Di era setelah kemerdekaan, tari ini semakin digandrungi karena penonton yang ikut berjoget dan meminta lagu khusus. Setelah selesai, penonton tersebut menyawer sebagai rasa terima kasih.
Lambat laun tarian yang berpadu dengan pencak silat ini terus mengikuti perkembangan zaman. Para pelaku seninya kemudian menambah penari perempuan satu lagi, yang kini dikenal sebagai ronggeng.
Rebab jadi Ciri Khas
Sebenarnya, ada pembeda tari Cikeruhan dengan Ketuk Tilu ataupun Jaipong. Sisi yang paling terlihat adalah terdapatnya alunan rebab dalam hampir sepanjang pertunjukan.
Sepintas, rebab memiliki suara yang mengalun perlahan. Alat musik inilah yang menjadi melodi pengiring dari tarian Cikeruhan agar tak hanya berirama kendang yang rancak.
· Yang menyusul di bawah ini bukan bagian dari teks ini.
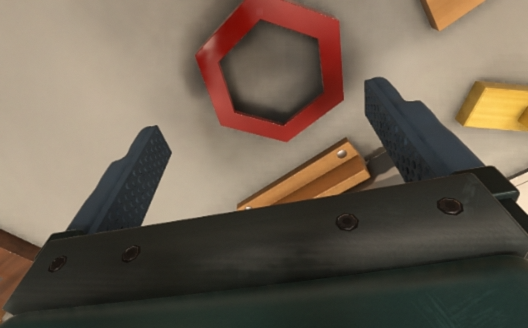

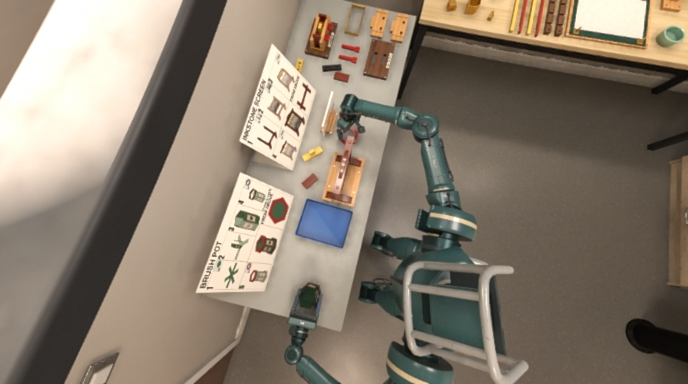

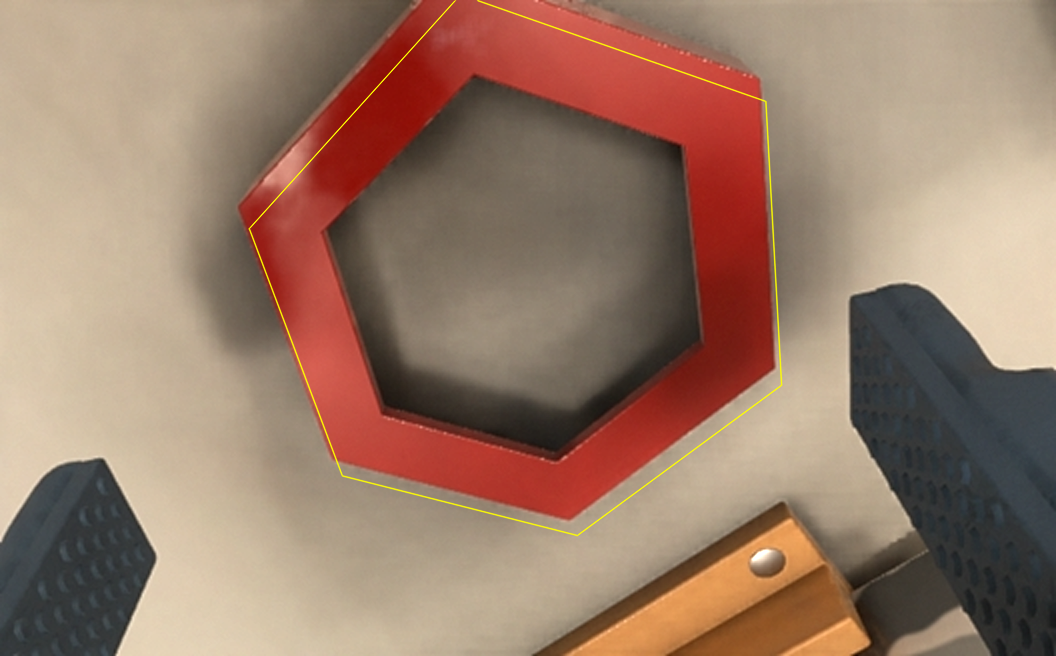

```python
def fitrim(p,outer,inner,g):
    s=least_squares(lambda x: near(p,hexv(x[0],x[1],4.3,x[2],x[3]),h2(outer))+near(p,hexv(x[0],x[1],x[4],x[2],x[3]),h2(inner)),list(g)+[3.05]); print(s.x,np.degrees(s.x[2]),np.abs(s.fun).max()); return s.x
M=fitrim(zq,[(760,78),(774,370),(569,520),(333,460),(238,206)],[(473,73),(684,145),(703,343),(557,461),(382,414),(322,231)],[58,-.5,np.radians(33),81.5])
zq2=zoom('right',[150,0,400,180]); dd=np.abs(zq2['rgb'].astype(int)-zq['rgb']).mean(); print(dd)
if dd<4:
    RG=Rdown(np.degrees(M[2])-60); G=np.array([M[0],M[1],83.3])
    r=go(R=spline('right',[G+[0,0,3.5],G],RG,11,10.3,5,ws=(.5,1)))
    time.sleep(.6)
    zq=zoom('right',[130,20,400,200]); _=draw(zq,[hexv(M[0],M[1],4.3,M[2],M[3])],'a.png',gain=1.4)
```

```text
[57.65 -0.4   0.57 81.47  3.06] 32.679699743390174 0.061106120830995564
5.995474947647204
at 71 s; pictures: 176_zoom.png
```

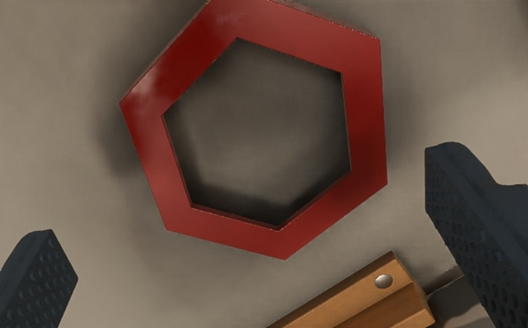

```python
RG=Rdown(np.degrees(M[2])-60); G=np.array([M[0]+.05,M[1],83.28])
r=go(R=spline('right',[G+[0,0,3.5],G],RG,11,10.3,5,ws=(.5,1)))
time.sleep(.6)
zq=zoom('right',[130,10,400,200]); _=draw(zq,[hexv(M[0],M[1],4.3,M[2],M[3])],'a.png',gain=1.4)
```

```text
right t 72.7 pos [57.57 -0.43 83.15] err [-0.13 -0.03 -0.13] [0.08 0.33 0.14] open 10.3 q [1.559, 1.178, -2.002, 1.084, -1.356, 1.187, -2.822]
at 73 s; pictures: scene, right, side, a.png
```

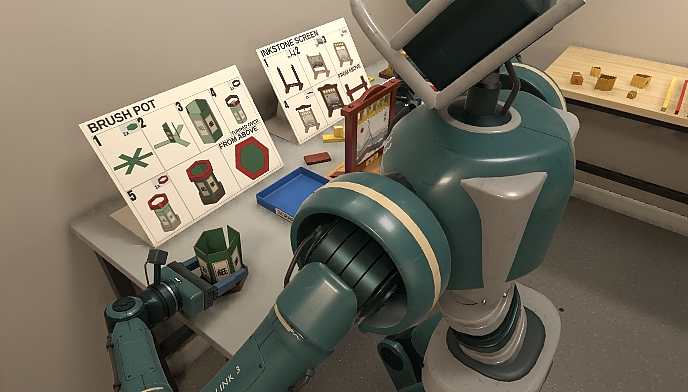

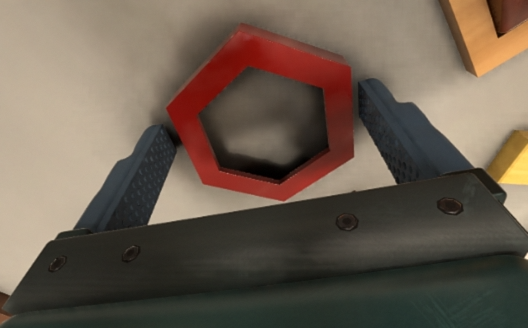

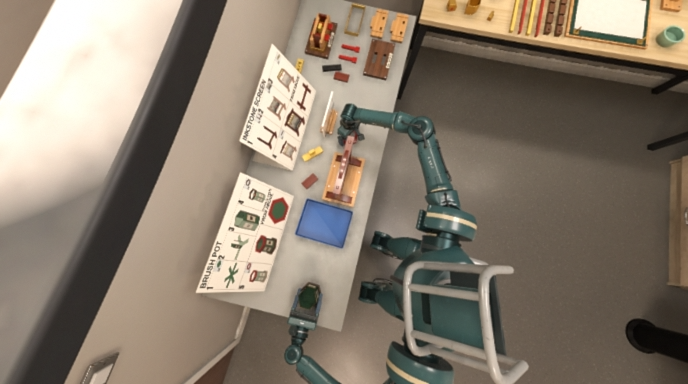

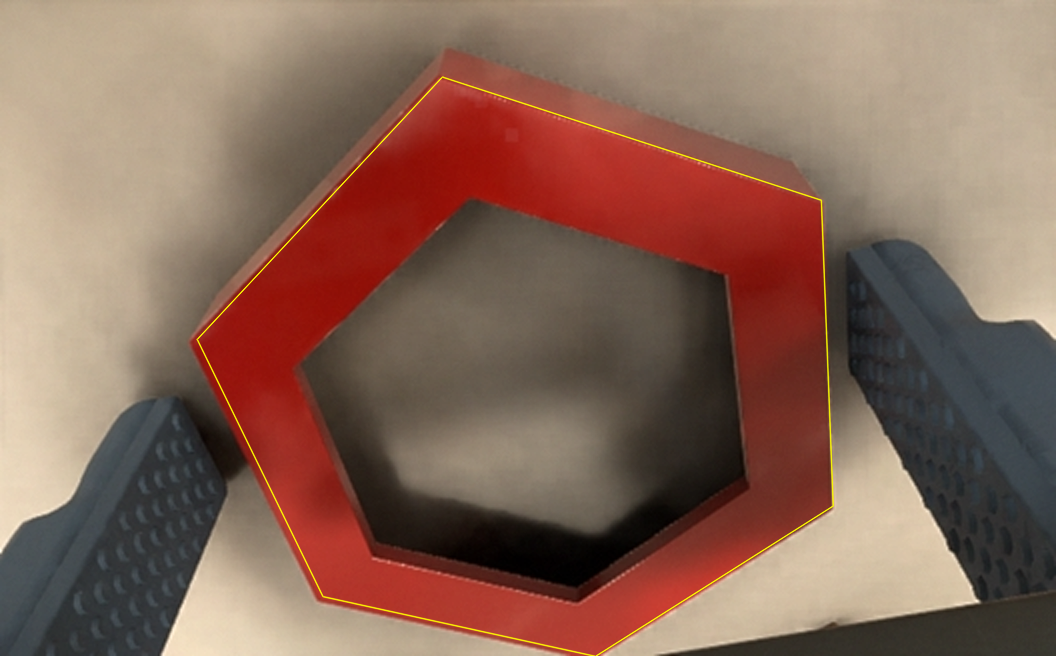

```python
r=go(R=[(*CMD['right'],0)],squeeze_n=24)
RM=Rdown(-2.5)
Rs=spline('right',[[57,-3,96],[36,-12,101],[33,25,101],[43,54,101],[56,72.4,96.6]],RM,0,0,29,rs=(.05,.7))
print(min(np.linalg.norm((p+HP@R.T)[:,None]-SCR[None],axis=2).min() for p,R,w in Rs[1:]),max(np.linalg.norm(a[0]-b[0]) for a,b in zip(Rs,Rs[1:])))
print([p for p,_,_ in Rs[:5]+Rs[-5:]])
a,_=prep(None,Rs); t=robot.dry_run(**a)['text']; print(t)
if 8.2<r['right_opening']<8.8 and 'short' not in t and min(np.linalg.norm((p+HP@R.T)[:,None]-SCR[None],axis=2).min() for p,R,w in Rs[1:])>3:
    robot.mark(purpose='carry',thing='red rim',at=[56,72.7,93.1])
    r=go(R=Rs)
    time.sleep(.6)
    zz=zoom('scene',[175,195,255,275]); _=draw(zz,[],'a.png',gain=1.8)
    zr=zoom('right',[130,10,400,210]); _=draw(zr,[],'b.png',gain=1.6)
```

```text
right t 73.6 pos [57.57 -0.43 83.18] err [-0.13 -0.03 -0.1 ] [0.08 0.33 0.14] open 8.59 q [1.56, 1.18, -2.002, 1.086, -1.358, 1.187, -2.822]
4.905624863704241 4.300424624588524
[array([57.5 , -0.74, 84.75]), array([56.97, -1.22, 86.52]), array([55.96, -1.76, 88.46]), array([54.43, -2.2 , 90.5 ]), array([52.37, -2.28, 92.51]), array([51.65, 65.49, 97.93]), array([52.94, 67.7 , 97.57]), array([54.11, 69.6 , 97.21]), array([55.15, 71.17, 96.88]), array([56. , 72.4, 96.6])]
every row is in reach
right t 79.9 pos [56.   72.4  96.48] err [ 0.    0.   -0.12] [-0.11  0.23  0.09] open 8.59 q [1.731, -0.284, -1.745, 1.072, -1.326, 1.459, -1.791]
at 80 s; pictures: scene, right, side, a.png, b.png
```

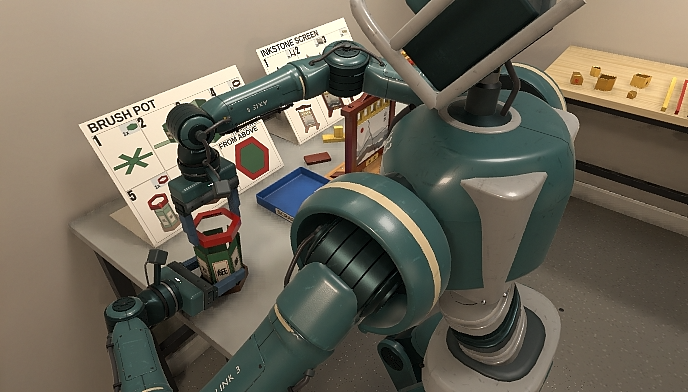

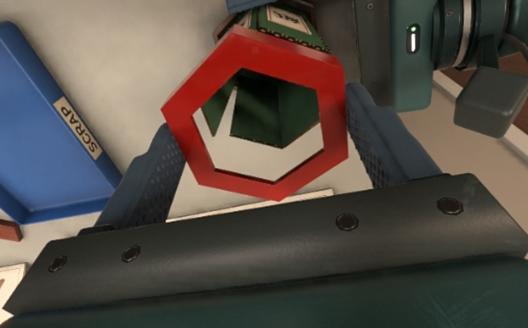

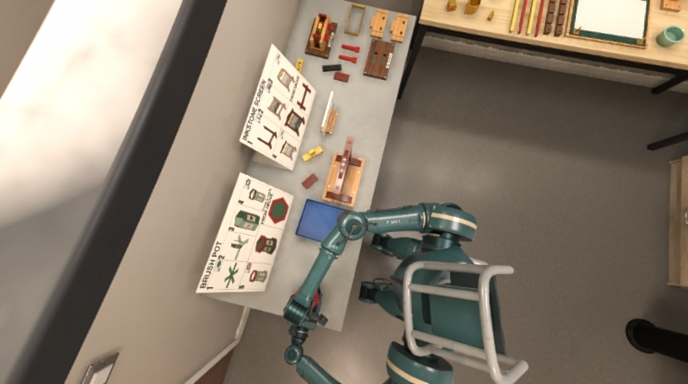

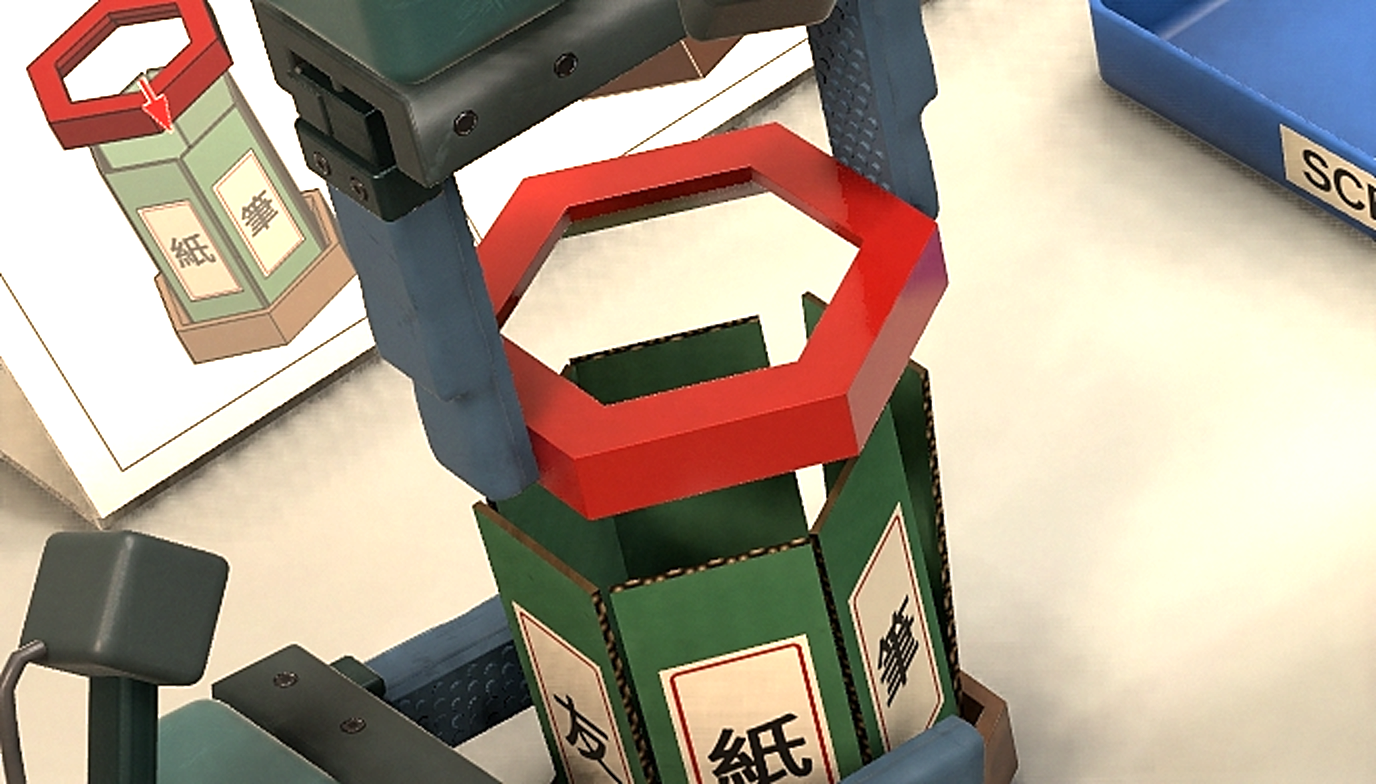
Semakin meriah dengan para nayaga atau penabuh alat musik yang berteriak saat masuk ke pola hentakan.
Mampu “Hipnotis” Belanda
Sisi menarik dari tari Cikeruhan sebenarnya sudah menarik perhatian Belanda saat masa-masa awal berada di Indonesia. Pada tahun 1700-an silam, tarian ini masih menjadi penghibur remaja yang membantu orang tuanya di sawah.
Menurut literatur yang ditemukan Fandy, ketika itu terdapat sejumlah orang yang menari sembari membawa padi hasil panen ke Leuit (lumbung). Kemudian, mereka juga membunyikan alat-alat yang mereka bawa.
Ketika itu ada pejabat Belanda yang mengawasi pertanian bertanya maksud dari tarian. Setelah dijelaskan, ia merasa takjub hingga akhirnya spontan ikut menari. Karena tertarik dengan kesenian itu, ia selalu merekomendasikan tarian dari sawah ini untuk tampil di depan para mandor saat hajatan panen.
Hampir Punah
Sayangnya, tari Cikeruhan kini di ambang kepunahan. Anak muda di Jatinangor dan Sumedang sudah jarang ada yang mementaskannya.
Beruntung ada sekelompok warga kreatif yang mau melestarikan Cikeruhan bernama Sanggar Motekar. Sanggar tersebut berupaya mengenalkan kembali kesenian nenek moyang itu kepada generasi muda.
Upayanya kini mulai berbuah manis, karena kesenian ini mulai menjadi ekstrakurikuler di SMP Negeri 3 Jatinangor dan menjadi satu-satunya sekolah di Sumedang yang melestarikan seni tari Cikeruhan.